I went to see the quaint heist movie cum Loachian social drama, The Duke, this week. Set in 1961, Jim Broadbent plays a charming old Lefty, Kempton Bunton, a real-life cove who was dead-set on two things, securing free TV licences for OAPs and writing Chekovian plays for the BBC. There are no spoilers in telling you he stole a Goya and held it ransom. It’s a funny little film. More pertinent for me though, is a section in the movie when Kempton gets a job working early shifts at a bakery. Up at 5 am along with him, his wife cooks him a steadying breakfast of eggs, toast and something else savoury to send him on his way. There’s much to unpick in the dynamics of this domestic arrangement, but we’re here for the contents of the plate so I’ll focus on that. One fried egg, a rasher of bacon or a piece of black pudding. Pleasingly restrained, is what I thought. We’ve been sold the working man as a caricature; the fork wielding oaf who shovels great quantities into his gaping orifice in order to fuel his manual labour, but that is wrong. When the cooked element is part of a larger whole, then a single gently cooked egg and a piece of toast can suffice. For the modern-day office-bound milquetoast, myself included, perhaps a boiled egg or two might be perfectly serviceable, or a simple omelette or modest scramble.
So many of those I canvassed before writing this are stuck in a breakfasting rut. Many rely on boxed cereal or granola, most of the remainder lean on toast, a small majority look to fruit, either chopped or blitzed into a drink, but the regular sentiment was that breakfast for them meant taking on board enough fuel in an efficient manner in order to get them through to lunch. When lunch is then a meal-deal designed to deliver enough energy to get one through to dinner, and dinner is then whatever one has enough energy to muster up from what is in the fridge, the picture of a weekday of feeding oneself starts to look pretty bleak.

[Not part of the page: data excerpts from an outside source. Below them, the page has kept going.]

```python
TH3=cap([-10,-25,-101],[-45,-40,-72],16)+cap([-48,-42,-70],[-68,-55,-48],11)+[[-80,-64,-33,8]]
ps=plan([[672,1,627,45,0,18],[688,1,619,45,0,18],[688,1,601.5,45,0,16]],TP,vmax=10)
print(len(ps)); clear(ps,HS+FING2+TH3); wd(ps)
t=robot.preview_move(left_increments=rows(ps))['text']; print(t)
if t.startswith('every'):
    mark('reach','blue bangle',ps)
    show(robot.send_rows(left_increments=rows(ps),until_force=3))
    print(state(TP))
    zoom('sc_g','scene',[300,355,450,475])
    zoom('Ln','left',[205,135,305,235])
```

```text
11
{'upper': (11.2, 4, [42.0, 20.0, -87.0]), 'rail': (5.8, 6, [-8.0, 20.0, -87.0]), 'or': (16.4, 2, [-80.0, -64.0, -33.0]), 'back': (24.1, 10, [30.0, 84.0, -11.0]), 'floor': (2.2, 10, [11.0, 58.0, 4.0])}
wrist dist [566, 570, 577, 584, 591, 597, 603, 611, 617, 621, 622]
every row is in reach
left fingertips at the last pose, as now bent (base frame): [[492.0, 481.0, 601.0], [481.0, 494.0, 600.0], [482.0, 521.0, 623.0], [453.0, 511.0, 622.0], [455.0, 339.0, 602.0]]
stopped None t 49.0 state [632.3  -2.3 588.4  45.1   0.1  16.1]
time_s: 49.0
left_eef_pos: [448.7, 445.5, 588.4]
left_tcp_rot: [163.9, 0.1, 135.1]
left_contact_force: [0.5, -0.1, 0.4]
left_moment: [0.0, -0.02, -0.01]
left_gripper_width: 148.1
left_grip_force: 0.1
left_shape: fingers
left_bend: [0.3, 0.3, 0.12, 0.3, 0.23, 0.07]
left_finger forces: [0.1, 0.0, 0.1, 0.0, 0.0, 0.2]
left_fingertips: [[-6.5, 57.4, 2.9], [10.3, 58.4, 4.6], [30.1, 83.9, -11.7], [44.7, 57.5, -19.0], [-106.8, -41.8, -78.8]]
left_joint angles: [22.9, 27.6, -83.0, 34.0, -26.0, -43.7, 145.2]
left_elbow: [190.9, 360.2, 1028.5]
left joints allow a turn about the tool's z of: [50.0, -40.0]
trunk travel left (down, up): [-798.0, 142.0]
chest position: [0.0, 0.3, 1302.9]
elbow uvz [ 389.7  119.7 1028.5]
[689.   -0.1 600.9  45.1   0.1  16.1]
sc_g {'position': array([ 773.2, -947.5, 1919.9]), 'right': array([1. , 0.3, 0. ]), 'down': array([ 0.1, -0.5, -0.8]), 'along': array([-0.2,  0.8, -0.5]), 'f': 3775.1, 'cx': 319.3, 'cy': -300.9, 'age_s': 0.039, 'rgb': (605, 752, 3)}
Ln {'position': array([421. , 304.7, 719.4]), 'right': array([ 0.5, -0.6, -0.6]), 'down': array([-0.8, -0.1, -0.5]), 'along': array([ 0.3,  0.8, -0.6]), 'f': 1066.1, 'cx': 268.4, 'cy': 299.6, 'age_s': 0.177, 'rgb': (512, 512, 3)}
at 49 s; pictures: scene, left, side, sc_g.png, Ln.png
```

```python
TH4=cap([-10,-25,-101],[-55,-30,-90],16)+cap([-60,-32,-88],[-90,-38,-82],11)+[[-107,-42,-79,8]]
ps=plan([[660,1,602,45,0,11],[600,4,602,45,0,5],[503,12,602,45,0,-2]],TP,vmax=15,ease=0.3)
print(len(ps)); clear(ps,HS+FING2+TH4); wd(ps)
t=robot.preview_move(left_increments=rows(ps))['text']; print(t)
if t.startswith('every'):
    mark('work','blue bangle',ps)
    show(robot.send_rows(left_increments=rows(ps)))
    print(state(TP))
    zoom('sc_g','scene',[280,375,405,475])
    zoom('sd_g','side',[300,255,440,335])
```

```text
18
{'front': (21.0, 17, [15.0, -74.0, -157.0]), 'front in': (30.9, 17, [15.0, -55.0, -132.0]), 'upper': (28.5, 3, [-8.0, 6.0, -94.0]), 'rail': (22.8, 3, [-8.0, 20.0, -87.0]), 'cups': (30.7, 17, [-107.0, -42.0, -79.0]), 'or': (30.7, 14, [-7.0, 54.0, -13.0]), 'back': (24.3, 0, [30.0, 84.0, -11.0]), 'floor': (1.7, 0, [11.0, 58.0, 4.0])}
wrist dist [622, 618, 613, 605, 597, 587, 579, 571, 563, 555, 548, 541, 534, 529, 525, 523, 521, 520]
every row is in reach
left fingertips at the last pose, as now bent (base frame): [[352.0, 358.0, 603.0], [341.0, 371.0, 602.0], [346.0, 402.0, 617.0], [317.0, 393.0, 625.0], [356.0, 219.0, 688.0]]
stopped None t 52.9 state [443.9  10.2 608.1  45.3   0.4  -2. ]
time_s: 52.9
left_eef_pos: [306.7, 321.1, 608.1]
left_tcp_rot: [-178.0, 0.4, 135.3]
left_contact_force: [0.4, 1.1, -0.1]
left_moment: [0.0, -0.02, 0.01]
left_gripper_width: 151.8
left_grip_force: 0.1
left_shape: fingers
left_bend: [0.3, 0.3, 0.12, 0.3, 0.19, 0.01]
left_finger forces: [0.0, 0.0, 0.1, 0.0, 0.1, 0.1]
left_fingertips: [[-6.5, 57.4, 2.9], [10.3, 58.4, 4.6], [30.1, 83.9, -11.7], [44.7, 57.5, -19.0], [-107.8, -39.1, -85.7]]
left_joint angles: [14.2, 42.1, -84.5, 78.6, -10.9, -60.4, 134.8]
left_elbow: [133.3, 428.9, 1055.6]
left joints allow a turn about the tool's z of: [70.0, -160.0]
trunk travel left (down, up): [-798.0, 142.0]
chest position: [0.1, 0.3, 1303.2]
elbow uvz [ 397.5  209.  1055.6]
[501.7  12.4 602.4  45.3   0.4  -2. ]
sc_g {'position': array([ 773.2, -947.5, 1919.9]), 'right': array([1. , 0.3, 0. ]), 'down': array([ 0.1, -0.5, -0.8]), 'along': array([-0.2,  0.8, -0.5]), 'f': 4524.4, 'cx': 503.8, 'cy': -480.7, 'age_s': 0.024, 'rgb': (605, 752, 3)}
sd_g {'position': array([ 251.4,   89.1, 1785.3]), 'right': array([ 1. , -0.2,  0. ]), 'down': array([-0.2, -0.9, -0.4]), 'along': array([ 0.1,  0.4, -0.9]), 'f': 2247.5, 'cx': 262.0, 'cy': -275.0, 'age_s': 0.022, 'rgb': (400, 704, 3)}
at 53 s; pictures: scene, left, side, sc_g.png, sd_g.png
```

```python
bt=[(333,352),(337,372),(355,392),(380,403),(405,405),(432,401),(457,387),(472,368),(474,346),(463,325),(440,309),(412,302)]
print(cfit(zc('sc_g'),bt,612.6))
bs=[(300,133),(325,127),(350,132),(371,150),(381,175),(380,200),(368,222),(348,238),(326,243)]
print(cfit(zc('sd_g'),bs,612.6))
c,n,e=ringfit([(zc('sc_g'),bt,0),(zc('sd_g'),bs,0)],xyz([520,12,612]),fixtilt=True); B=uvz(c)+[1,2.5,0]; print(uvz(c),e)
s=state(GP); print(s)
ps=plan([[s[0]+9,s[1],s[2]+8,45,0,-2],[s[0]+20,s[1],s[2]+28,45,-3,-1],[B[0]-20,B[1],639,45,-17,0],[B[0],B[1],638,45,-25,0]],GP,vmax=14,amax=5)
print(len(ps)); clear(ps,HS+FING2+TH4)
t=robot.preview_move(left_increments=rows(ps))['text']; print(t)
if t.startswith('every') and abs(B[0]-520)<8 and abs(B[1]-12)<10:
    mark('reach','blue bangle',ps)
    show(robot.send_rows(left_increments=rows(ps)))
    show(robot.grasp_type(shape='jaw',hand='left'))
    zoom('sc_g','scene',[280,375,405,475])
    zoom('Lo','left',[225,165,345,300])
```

No wonder so many of us don’t bother to cook.
So as a suggestion, how about the following model. We make more of a pleasing feature of breakfast. We start the day with good bolstering healthy choices that allow us to reach lunchtime in good order. Whether we lay the breakfast table the night before, is to be handled on a case-by-case basis. All I’m saying is that it might create more time in the morning for focussing on what treats to eat.